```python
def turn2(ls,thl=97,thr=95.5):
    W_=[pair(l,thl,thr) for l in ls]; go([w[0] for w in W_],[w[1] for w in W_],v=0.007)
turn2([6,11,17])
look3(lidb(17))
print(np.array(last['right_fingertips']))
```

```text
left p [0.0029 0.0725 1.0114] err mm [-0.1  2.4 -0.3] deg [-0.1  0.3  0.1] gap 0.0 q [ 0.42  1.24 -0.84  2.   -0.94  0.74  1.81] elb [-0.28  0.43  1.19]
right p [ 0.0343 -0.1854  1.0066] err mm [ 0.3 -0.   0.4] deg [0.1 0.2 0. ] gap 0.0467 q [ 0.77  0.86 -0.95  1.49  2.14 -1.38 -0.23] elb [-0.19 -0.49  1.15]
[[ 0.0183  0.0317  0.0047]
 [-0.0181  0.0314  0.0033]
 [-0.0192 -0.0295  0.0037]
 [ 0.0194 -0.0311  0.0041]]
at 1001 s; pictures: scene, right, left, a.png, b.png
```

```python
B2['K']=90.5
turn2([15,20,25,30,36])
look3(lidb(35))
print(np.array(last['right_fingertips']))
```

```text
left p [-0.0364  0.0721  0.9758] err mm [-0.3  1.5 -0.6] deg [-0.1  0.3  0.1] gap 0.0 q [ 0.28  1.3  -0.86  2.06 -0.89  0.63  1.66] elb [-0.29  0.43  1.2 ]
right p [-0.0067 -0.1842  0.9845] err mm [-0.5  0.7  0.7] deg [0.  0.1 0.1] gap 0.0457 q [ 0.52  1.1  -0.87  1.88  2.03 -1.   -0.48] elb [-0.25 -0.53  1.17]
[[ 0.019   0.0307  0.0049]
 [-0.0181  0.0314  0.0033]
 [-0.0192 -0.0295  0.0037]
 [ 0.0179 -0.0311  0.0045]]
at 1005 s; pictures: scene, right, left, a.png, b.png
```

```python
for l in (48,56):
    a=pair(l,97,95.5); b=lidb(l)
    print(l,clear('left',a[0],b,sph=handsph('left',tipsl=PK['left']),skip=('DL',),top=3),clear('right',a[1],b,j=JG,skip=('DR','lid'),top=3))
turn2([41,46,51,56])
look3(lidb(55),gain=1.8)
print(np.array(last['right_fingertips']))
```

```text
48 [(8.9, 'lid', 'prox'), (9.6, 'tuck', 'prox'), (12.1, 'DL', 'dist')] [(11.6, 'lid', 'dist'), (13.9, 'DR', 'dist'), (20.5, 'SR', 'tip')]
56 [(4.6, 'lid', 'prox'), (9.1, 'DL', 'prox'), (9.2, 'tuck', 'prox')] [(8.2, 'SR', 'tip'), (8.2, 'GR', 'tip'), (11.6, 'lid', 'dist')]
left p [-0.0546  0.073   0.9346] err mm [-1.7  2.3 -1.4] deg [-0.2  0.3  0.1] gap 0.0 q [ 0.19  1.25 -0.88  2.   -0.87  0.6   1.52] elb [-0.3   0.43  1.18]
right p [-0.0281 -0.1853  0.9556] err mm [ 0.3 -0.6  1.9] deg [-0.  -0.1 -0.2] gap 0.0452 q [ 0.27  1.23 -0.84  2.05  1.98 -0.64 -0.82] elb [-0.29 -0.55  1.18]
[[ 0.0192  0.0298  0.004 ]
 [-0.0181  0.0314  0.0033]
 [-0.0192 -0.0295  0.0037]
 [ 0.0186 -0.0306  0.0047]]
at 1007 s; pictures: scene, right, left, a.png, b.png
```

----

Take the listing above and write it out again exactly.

```python
def turn2(ls,thl=97,thr=95.5):
    W_=[pair(l,thl,thr) for l in ls]; go([w[0] for w in W_],[w[1] for w in W_],v=0.007)
turn2([6,11,17])
look3(lidb(17))
print(np.array(last['right_fingertips']))
```

```text
left p [0.0029 0.0725 1.0114] err mm [-0.1  2.4 -0.3] deg [-0.1  0.3  0.1] gap 0.0 q [ 0.42  1.24 -0.84  2.   -0.94  0.74  1.81] elb [-0.28  0.43  1.19]
right p [ 0.0343 -0.1854  1.0066] err mm [ 0.3 -0.   0.4] deg [0.1 0.2 0. ] gap 0.0467 q [ 0.77  0.86 -0.95  1.49  2.14 -1.38 -0.23] elb [-0.19 -0.49  1.15]
[[ 0.0183  0.0317  0.0047]
 [-0.0181  0.0314  0.0033]
 [-0.0192 -0.0295  0.0037]
 [ 0.0194 -0.0311  0.0041]]
at 1001 s; pictures: scene, right, left, a.png, b.png
```

```python
B2['K']=90.5
turn2([15,20,25,30,36])
look3(lidb(35))
print(np.array(last['right_fingertips']))
```

```text
left p [-0.0364  0.0721  0.9758] err mm [-0.3  1.5 -0.6] deg [-0.1  0.3  0.1] gap 0.0 q [ 0.28  1.3  -0.86  2.06 -0.89  0.63  1.66] elb [-0.29  0.43  1.2 ]
right p [-0.0067 -0.1842  0.9845] err mm [-0.5  0.7  0.7] deg [0.  0.1 0.1] gap 0.0457 q [ 0.52  1.1  -0.87  1.88  2.03 -1.   -0.48] elb [-0.25 -0.53  1.17]
[[ 0.019   0.0307  0.0049]
 [-0.0181  0.0314  0.0033]
 [-0.0192 -0.0295  0.0037]
 [ 0.0179 -0.0311  0.0045]]
at 1005 s; pictures: scene, right, left, a.png, b.png
```

```python
for l in (48,56):
    a=pair(l,97,95.5); b=lidb(l)
    print(l,clear('left',a[0],b,sph=handsph('left',tipsl=PK['left']),skip=('DL',),top=3),clear('right',a[1],b,j=JG,skip=('DR','lid'),top=3))
turn2([41,46,51,56])
look3(lidb(55),gain=1.8)
print(np.array(last['right_fingertips']))
```

```text
48 [(8.9, 'lid', 'prox'), (9.6, 'tuck', 'prox'), (12.1, 'DL', 'dist')] [(11.6, 'lid', 'dist'), (13.9, 'DR', 'dist'), (20.5, 'SR', 'tip')]
56 [(4.6, 'lid', 'prox'), (9.1, 'DL', 'prox'), (9.2, 'tuck', 'prox')] [(8.2, 'SR', 'tip'), (8.2, 'GR', 'tip'), (11.6, 'lid', 'dist')]
left p [-0.0546  0.073   0.9346] err mm [-1.7  2.3 -1.4] deg [-0.2  0.3  0.1] gap 0.0 q [ 0.19  1.25 -0.88  2.   -0.87  0.6   1.52] elb [-0.3   0.43  1.18]
right p [-0.0281 -0.1853  0.9556] err mm [ 0.3 -0.6  1.9] deg [-0.  -0.1 -0.2] gap 0.0452 q [ 0.27  1.23 -0.84  2.05  1.98 -0.64 -0.82] elb [-0.29 -0.55  1.18]
[[ 0.0192  0.0298  0.004 ]
 [-0.0181  0.0314  0.0033]
 [-0.0192 -0.0295  0.0037]
 [ 0.0186 -0.0306  0.0047]]
at 1007 s; pictures: scene, right, left, a.png, b.png
```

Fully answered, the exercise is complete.